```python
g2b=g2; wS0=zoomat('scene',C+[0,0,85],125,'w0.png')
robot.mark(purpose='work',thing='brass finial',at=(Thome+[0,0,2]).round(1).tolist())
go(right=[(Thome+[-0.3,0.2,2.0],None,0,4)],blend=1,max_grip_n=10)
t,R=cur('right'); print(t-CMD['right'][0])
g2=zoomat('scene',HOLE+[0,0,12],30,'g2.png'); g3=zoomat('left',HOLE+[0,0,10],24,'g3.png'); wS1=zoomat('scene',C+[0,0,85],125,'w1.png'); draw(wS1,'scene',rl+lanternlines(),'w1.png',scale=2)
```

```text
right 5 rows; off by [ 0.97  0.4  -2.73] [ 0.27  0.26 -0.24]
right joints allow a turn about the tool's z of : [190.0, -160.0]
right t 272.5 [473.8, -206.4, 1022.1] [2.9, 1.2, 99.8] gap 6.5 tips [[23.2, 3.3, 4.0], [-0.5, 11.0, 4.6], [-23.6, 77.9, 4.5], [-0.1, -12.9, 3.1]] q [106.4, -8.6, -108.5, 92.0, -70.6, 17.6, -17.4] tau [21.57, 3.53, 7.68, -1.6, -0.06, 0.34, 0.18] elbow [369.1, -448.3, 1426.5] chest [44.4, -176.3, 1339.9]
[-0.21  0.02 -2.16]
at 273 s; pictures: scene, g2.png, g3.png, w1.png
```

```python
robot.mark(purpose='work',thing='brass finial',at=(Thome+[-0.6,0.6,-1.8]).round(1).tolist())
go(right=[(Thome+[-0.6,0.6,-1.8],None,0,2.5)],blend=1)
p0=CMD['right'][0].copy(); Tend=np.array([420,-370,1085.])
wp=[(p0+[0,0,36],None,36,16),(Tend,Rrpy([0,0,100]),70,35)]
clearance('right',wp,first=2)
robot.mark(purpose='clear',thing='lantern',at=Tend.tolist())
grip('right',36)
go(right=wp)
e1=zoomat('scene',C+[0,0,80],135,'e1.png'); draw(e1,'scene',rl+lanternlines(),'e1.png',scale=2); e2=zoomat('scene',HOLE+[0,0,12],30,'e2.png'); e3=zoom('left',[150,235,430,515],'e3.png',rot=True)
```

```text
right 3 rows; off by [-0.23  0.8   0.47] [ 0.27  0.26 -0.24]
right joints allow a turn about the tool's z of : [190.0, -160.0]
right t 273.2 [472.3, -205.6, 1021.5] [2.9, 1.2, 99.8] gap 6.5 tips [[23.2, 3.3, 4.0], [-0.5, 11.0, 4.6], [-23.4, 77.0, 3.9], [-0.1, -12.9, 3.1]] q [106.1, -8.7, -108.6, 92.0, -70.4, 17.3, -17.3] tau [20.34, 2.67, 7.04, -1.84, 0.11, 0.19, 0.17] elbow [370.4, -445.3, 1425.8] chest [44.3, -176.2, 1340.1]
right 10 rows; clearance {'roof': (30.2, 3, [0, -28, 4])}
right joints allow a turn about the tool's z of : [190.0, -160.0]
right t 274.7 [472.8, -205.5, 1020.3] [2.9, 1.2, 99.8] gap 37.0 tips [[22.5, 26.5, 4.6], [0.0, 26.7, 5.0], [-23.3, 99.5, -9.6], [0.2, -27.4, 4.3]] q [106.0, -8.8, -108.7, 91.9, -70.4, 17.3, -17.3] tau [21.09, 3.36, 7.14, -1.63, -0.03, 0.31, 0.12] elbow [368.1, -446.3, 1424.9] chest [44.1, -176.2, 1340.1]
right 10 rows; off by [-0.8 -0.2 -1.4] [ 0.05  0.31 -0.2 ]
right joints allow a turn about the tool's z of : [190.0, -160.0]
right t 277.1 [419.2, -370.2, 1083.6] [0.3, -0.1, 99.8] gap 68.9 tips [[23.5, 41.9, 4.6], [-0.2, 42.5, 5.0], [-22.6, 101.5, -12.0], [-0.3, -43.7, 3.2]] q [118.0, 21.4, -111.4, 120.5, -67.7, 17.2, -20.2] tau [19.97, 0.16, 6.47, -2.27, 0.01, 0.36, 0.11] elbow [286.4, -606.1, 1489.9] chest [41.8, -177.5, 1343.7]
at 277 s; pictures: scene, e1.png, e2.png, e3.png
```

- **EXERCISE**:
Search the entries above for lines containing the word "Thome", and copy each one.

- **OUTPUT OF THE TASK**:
robot.mark(purpose='work',thing='brass finial',at=(Thome+[0,0,2]).round(1).tolist())
go(right=[(Thome+[-0.3,0.2,2.0],None,0,4)],blend=1,max_grip_n=10)
robot.mark(purpose='work',thing='brass finial',at=(Thome+[-0.6,0.6,-1.8]).round(1).tolist())
go(right=[(Thome+[-0.6,0.6,-1.8],None,0,2.5)],blend=1)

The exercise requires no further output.